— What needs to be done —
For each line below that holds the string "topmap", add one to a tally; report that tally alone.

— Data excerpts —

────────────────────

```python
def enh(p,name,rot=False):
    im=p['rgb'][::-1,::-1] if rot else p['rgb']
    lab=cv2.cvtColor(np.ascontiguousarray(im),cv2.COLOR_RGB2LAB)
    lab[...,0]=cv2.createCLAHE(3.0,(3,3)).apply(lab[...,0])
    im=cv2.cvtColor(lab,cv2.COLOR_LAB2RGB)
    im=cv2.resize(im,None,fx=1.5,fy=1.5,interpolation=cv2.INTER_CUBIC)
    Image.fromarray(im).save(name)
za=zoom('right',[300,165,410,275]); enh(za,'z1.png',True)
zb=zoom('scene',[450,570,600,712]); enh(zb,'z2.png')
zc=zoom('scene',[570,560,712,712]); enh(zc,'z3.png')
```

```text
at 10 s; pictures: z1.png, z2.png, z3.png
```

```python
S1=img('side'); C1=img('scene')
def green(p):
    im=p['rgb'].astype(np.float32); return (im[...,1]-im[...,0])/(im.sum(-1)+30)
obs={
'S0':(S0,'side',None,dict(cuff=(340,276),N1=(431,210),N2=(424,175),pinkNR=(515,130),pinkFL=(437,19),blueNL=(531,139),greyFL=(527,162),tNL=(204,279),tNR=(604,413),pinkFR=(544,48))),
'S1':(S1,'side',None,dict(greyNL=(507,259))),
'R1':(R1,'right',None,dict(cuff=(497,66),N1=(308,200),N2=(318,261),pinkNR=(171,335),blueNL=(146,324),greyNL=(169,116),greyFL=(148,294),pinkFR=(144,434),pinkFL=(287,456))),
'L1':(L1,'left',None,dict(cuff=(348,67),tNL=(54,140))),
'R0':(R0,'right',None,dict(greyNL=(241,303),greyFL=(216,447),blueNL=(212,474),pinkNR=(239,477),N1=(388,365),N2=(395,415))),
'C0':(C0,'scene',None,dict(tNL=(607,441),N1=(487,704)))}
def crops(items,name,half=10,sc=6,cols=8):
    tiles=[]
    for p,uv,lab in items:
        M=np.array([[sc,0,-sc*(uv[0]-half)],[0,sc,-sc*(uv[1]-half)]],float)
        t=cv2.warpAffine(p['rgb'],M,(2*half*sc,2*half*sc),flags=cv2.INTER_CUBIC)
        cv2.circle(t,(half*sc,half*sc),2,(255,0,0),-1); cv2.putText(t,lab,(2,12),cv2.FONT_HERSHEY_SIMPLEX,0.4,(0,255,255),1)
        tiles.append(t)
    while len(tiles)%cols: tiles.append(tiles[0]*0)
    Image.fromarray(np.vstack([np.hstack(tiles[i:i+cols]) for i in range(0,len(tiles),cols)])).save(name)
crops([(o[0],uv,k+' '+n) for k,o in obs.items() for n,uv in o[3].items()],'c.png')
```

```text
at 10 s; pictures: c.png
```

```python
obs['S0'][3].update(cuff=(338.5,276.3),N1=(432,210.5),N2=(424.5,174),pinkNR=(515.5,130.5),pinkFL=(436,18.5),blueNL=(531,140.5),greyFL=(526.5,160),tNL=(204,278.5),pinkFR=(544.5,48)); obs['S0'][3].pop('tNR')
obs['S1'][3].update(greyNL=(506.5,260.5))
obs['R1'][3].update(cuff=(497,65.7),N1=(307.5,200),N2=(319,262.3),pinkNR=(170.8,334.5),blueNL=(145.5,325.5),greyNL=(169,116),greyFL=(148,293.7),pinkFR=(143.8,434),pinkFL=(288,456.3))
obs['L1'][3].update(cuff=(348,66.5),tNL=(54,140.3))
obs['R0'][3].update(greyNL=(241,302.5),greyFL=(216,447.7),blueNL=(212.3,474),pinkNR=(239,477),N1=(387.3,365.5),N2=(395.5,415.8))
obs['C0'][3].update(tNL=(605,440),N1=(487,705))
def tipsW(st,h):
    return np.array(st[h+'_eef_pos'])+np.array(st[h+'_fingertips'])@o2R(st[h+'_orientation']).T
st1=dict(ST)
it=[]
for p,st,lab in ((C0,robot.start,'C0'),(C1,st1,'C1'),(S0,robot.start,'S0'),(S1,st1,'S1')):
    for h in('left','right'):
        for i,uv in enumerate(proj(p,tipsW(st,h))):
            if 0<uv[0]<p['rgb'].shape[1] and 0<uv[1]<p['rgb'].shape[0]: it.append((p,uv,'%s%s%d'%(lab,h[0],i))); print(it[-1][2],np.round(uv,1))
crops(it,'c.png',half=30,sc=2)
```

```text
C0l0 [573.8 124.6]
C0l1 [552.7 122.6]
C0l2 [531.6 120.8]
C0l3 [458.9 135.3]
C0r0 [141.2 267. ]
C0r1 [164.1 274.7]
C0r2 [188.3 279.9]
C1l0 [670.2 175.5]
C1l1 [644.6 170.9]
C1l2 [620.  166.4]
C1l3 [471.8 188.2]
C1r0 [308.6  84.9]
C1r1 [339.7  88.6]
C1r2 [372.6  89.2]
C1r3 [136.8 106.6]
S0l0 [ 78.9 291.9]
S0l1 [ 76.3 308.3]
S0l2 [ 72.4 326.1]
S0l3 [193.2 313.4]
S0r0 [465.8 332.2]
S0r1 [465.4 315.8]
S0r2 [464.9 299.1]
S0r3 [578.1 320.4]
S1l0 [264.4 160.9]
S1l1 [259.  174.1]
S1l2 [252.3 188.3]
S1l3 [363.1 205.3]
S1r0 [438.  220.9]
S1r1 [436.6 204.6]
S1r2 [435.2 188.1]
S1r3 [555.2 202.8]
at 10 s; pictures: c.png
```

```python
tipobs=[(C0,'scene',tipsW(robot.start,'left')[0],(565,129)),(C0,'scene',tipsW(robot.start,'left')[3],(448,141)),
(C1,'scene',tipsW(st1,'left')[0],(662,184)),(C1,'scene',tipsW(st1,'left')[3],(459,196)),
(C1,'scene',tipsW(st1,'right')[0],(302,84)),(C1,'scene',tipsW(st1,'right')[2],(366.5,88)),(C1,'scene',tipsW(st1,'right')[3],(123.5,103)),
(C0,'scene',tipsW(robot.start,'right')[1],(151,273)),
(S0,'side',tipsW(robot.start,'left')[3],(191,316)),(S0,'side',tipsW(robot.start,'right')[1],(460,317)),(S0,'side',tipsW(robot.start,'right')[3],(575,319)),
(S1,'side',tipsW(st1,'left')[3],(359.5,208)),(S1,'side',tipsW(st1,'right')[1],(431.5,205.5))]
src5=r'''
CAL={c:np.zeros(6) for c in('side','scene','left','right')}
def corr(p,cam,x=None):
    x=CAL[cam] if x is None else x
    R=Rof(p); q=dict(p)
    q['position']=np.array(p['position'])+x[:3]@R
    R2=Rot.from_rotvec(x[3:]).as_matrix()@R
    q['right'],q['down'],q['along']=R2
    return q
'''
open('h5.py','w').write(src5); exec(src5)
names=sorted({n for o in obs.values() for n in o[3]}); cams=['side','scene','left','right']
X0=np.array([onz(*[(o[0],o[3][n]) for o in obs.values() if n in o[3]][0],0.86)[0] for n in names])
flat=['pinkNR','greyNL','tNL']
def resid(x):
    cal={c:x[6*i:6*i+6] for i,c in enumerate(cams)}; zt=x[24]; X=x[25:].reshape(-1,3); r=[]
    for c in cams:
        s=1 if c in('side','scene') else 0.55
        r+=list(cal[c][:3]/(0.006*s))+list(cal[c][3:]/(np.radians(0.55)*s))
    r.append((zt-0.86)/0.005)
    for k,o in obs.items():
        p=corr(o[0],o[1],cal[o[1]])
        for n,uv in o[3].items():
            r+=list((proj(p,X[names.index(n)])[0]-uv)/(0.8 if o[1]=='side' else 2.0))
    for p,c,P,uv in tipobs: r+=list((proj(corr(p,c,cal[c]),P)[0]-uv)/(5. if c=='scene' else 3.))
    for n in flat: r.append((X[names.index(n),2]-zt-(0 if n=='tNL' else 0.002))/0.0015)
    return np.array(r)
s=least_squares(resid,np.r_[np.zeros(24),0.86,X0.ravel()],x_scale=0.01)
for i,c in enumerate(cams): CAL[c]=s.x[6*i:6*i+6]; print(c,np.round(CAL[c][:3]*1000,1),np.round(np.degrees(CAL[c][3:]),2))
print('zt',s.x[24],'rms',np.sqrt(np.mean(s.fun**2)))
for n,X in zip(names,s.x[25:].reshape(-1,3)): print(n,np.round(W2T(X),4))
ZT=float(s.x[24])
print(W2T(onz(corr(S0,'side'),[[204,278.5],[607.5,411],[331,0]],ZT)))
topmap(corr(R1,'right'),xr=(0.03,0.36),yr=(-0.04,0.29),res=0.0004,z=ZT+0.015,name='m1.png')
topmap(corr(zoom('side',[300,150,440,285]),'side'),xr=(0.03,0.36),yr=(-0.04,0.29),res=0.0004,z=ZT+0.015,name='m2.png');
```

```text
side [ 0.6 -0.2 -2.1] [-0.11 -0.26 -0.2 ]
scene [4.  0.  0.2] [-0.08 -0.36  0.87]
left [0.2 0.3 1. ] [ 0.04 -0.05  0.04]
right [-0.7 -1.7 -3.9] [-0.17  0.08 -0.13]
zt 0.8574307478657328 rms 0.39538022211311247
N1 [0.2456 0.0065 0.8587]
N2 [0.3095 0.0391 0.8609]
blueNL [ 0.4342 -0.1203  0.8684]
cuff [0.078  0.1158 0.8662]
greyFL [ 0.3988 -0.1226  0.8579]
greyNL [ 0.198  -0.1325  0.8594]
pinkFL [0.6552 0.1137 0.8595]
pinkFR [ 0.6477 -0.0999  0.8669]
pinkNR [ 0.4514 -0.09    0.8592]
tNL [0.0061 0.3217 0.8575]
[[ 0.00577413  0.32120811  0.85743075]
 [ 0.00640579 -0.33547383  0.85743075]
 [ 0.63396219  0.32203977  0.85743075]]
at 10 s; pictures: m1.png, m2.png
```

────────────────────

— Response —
2